ADH gene plays a key role in plants under anaerobic conditions (Bailey-Serres & Voesenek, 2008). To study the expression of the ADH gene (Fig. 7, Table S6) in wheat seeds at 24 and 72 h after waterlogging for 3 days, we selected the seeds of two wheat varieties (Zhoumai 22 (ZM22) and Bainong 2008 (BN607)) for analysis.

At 24 h after the waterlogging treatment, the bud length of ZM22 and BN607 had no significant difference with the control seeds (no waterlogging treatment). However, all the seeds of ZM22 and BN607 germinated at 72 h after the waterlogging treatment. The bud length of ZM22 was significantly lower than that of the control seeds, while the bud length of BN607 was not significantly different from that of the control seeds (Fig. 7, Table S6), which further indicated that BN607 was more tolerant to waterlogged stress than ZM22.

Expression analysis of TaADH genes under waterlogging treatment

The expression profiles of 22 TaADH genes in ZM22 and BN607 seeds at 24 and 72 h after waterlogging and control treatment were analyzed (Fig. 8, Table S6).

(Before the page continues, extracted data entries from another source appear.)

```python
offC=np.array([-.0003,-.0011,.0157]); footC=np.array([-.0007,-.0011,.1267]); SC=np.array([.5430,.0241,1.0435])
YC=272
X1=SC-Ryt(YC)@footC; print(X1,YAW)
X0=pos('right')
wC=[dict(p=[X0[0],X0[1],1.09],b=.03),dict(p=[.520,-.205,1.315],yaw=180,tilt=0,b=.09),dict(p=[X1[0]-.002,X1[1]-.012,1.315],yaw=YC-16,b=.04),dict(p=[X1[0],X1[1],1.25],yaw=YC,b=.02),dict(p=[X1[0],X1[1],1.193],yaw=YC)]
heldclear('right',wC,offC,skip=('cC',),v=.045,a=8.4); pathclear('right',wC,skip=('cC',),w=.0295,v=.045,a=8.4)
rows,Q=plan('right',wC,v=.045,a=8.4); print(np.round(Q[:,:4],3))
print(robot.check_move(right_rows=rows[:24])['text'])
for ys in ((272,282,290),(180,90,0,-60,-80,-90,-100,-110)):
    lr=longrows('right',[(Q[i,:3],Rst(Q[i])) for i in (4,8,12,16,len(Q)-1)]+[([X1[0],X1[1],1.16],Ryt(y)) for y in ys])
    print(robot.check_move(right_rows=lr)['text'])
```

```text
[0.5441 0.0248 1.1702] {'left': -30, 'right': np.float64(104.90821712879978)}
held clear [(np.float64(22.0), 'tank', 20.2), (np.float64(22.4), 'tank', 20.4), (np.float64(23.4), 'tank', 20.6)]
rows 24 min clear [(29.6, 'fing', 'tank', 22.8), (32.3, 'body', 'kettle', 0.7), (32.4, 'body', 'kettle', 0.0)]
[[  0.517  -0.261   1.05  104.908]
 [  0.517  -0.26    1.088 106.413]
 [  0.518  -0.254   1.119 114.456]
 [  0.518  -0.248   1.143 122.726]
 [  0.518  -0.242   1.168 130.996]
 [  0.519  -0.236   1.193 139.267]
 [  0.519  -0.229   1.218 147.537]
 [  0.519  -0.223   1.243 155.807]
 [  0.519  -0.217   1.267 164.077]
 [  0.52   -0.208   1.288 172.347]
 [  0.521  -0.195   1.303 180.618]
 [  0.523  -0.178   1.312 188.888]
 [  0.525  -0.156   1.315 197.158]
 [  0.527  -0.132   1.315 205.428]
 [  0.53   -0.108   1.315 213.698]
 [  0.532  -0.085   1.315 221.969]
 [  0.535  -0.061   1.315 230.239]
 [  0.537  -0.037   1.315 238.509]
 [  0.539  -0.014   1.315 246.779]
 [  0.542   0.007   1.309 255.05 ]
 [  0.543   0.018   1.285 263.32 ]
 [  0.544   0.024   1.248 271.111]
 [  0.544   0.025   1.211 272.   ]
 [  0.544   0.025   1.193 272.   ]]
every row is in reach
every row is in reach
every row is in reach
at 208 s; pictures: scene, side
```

The results showed that in ZM22, the expression of TaADH1/2, TaADH13, TaADH17, TaADH18, TaADH19 and TaADH20 was significantly up-regulated at 24 h of germination. However, among these genes, only the TaADH13 gene was significantly induced at 72 h after waterlogging. There was no significant difference in the relative expression level of TaADH1/2, TaADH17, TaADH18, TaADH19 and TaADH20 between the waterlogging and control treatment at 72 h after waterlogging.

In BN607, the expression of TaADH1/2, TaADH3-6, TaADH8-13, TaADH19 and TaADH20 was significantly up-regulated at 24 h after waterlogging. Besides, TaADH1/2, TaADH3 and TaADH9 genes were also significantly induced at 72 h after waterlogging. Moreover, the relative expression levels of TaADH5, TaADH6, TaADH14 and TaADH16 were significantly lower than that of the control at 72 h after waterlogging (Fig. 8, Table S6). Based on the above analysis, we found that the response of waterlogging-sensitive ZM22 and waterlogging-tolerant BN607 to waterlogging stress at different times mainly depended on the time-specific expression of some key ADH genes in wheat.